Leaphorn, depressed and grieving over the death of his wife Emma, agrees to help find the anthropologist, whose disappearance has puzzled and alarmed her coworkers at the Chaco Canyon site. On terminal leave and initially apathetic, Leaphorn finds his curiosity returning as he pieces together the puzzle of Friedman-Bernal’s disappearance, beginning his search with clues from her appointment calendar. Learning of her research on the Anasazi pots with the Kokopelli design, he starts his hunt for the missing woman at a fundamentalist Christian revival conducted by the Navajo evangelist Slick Nakai, who tells Leaphorn he has an arrangement with Friedman-Bernal to show her and verify the origins of Anasazi pots with the peculiar pattern.

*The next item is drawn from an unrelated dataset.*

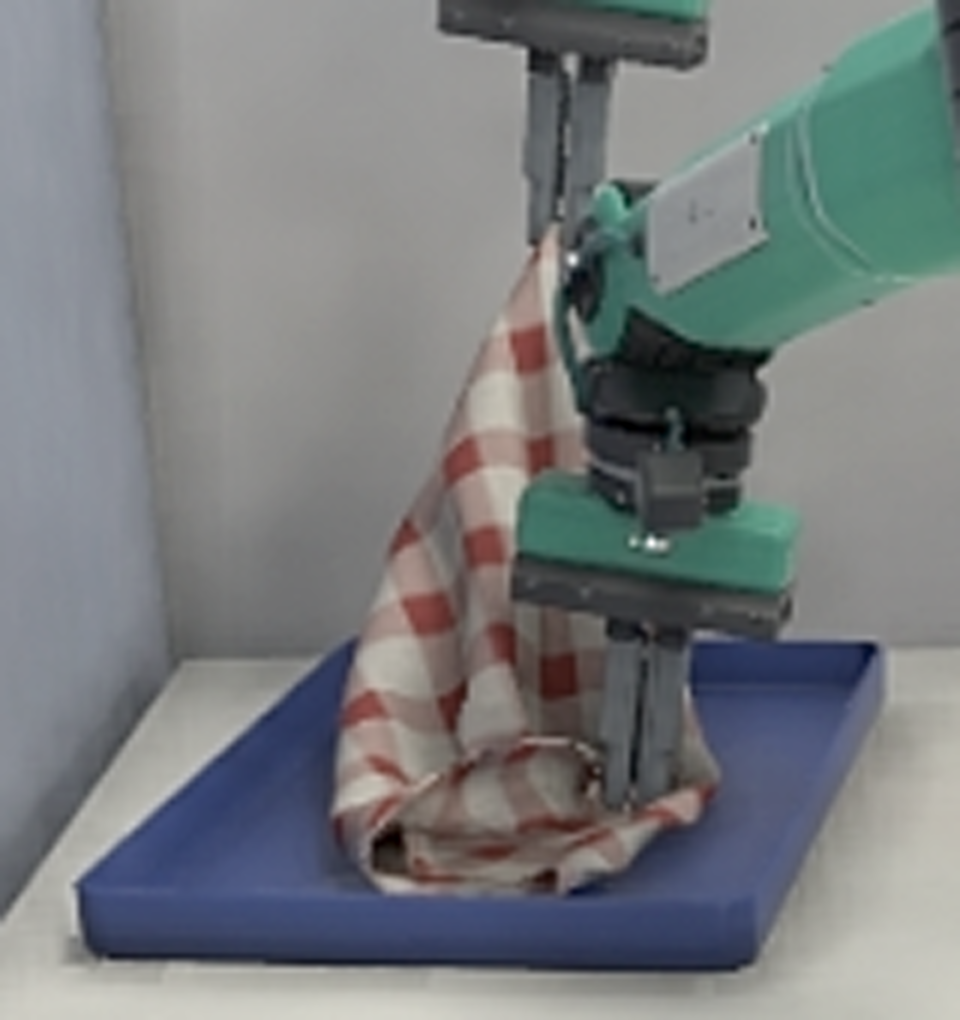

In trouble with Captain Largo for failing to guard a backhoe (stolen from a tribal storage yard while Chee helped a drunken relative), Chee links a suspect to Slick Nakai’s revival, where he meets Leaphorn. Chee eventually discovers that the backhoe was stolen by Joe Nails, a white man, and Jimmy Etcitty, another Navajo who follows the “Jesus Way.” Chee tracks the backhoe to a remote Anasazi ruin, where he finds that both men have been murdered while vandalizing graves. Since both pot hunters have ties to Nakai, Friedman-Bernal, and the Chaco Canyon anthropologists, Leaphorn and Chee agree to work together.

Harrison Houk, a Utah rancher, tells Leaphorn about an Anasazi pot with the Kokopelli design that he had sold to an art dealer in New York City. After tracing Friedman-Bernal’s visit to the dealer and the collector in New York, Leaphorn returns to find Houk murdered, and he trails Friedman-Bernal to the Anasazi site near Houk’s ranch. Meanwhile, Janet Pete, Chee’s Navajo lawyer friend, helps him to discover Friedman-Bernal and Randall Elliot’s mutual interest in the unexplored site in Utah.

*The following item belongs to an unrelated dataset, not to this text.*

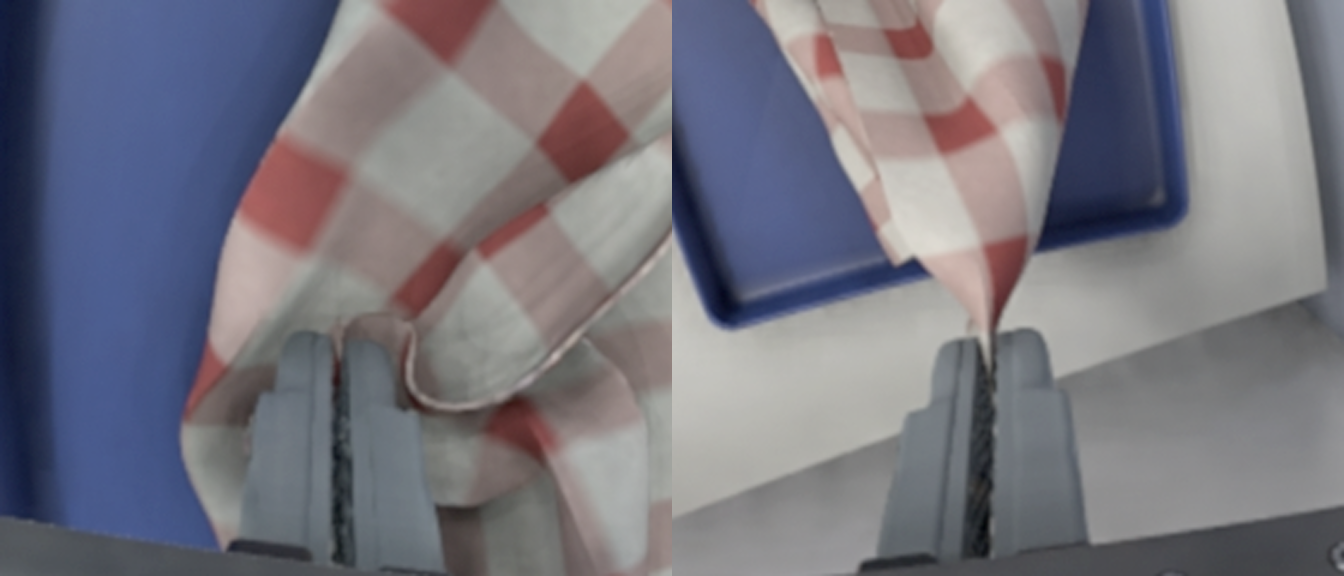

At the site, Leaphorn finds the injured anthropologist in the care of Brigham Houk, Harrison’s deranged son. Elliot also arrives, and Leaphorn learns the motives that drove the anthropologist to violence. Elliot has been digging up gravesites in search of genetically marked lower jawbones, documenting his finds until he could later get permits to explore the sites officially. Nails and Etcitty, his helpers, had been selling pots from the gravesites, thus attracting Friedman-Bernal’s attention. To prevent her from destroying his reputation, Elliot killed his helpers and Harrison Houk and intends to murder Friedman-Bernal, but he is himself killed by Brigham. Chee, who had followed Elliot to the site, helps Leaphorn to rescue the anthropologist, while Brigham disappears into the canyon. The mystery solved and order restored, Leaphorn decides not to retire, and he asks Chee to sing a healing ceremony.